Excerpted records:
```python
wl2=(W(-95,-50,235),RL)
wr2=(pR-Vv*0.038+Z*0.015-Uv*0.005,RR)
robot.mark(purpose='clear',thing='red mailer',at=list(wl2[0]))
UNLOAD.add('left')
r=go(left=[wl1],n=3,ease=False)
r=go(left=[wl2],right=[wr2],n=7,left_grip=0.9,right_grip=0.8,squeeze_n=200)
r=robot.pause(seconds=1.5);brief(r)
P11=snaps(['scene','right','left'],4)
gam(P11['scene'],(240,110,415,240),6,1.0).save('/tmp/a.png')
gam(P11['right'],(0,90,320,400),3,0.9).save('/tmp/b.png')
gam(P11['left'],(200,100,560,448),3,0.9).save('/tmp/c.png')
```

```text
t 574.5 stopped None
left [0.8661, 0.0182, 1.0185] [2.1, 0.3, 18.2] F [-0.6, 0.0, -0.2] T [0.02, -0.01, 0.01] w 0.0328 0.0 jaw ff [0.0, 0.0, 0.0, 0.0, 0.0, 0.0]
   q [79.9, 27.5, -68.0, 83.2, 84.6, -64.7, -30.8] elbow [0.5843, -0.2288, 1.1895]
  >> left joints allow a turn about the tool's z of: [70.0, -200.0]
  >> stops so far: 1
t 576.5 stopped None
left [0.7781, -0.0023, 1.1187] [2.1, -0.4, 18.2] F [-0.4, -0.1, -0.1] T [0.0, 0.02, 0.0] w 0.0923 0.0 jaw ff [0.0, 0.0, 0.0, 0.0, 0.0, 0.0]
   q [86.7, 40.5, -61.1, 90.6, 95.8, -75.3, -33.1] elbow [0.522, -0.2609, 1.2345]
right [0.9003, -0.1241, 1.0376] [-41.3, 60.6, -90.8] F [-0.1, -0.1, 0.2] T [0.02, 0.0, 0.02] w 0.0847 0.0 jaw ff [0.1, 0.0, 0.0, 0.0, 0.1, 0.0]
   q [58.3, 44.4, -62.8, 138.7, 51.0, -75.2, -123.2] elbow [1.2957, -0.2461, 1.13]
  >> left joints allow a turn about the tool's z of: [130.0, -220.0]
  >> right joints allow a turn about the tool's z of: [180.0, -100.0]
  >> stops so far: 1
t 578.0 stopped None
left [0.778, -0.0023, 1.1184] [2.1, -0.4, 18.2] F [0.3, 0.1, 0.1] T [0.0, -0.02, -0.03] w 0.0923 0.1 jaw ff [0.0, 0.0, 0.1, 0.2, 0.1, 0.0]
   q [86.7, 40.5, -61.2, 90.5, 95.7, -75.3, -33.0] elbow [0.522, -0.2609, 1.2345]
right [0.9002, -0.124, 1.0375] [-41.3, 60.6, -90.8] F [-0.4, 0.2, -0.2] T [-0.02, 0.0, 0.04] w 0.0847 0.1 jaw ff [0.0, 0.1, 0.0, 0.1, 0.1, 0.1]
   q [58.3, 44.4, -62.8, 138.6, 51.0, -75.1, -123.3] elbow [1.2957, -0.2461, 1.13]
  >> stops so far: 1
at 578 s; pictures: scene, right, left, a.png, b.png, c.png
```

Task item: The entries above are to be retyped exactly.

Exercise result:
```python
wl2=(W(-95,-50,235),RL)
wr2=(pR-Vv*0.038+Z*0.015-Uv*0.005,RR)
robot.mark(purpose='clear',thing='red mailer',at=list(wl2[0]))
UNLOAD.add('left')
r=go(left=[wl1],n=3,ease=False)
r=go(left=[wl2],right=[wr2],n=7,left_grip=0.9,right_grip=0.8,squeeze_n=200)
r=robot.pause(seconds=1.5);brief(r)
P11=snaps(['scene','right','left'],4)
gam(P11['scene'],(240,110,415,240),6,1.0).save('/tmp/a.png')
gam(P11['right'],(0,90,320,400),3,0.9).save('/tmp/b.png')
gam(P11['left'],(200,100,560,448),3,0.9).save('/tmp/c.png')
```

```text
t 574.5 stopped None
left [0.8661, 0.0182, 1.0185] [2.1, 0.3, 18.2] F [-0.6, 0.0, -0.2] T [0.02, -0.01, 0.01] w 0.0328 0.0 jaw ff [0.0, 0.0, 0.0, 0.0, 0.0, 0.0]
   q [79.9, 27.5, -68.0, 83.2, 84.6, -64.7, -30.8] elbow [0.5843, -0.2288, 1.1895]
  >> left joints allow a turn about the tool's z of: [70.0, -200.0]
  >> stops so far: 1
t 576.5 stopped None
left [0.7781, -0.0023, 1.1187] [2.1, -0.4, 18.2] F [-0.4, -0.1, -0.1] T [0.0, 0.02, 0.0] w 0.0923 0.0 jaw ff [0.0, 0.0, 0.0, 0.0, 0.0, 0.0]
   q [86.7, 40.5, -61.1, 90.6, 95.8, -75.3, -33.1] elbow [0.522, -0.2609, 1.2345]
right [0.9003, -0.1241, 1.0376] [-41.3, 60.6, -90.8] F [-0.1, -0.1, 0.2] T [0.02, 0.0, 0.02] w 0.0847 0.0 jaw ff [0.1, 0.0, 0.0, 0.0, 0.1, 0.0]
   q [58.3, 44.4, -62.8, 138.7, 51.0, -75.2, -123.2] elbow [1.2957, -0.2461, 1.13]
  >> left joints allow a turn about the tool's z of: [130.0, -220.0]
  >> right joints allow a turn about the tool's z of: [180.0, -100.0]
  >> stops so far: 1
t 578.0 stopped None
left [0.778, -0.0023, 1.1184] [2.1, -0.4, 18.2] F [0.3, 0.1, 0.1] T [0.0, -0.02, -0.03] w 0.0923 0.1 jaw ff [0.0, 0.0, 0.1, 0.2, 0.1, 0.0]
   q [86.7, 40.5, -61.2, 90.5, 95.7, -75.3, -33.0] elbow [0.522, -0.2609, 1.2345]
right [0.9002, -0.124, 1.0375] [-41.3, 60.6, -90.8] F [-0.4, 0.2, -0.2] T [-0.02, 0.0, 0.04] w 0.0847 0.1 jaw ff [0.0, 0.1, 0.0, 0.1, 0.1, 0.1]
   q [58.3, 44.4, -62.8, 138.6, 51.0, -75.1, -123.3] elbow [1.2957, -0.2461, 1.13]
  >> stops so far: 1
at 578 s; pictures: scene, right, left, a.png, b.png, c.png
```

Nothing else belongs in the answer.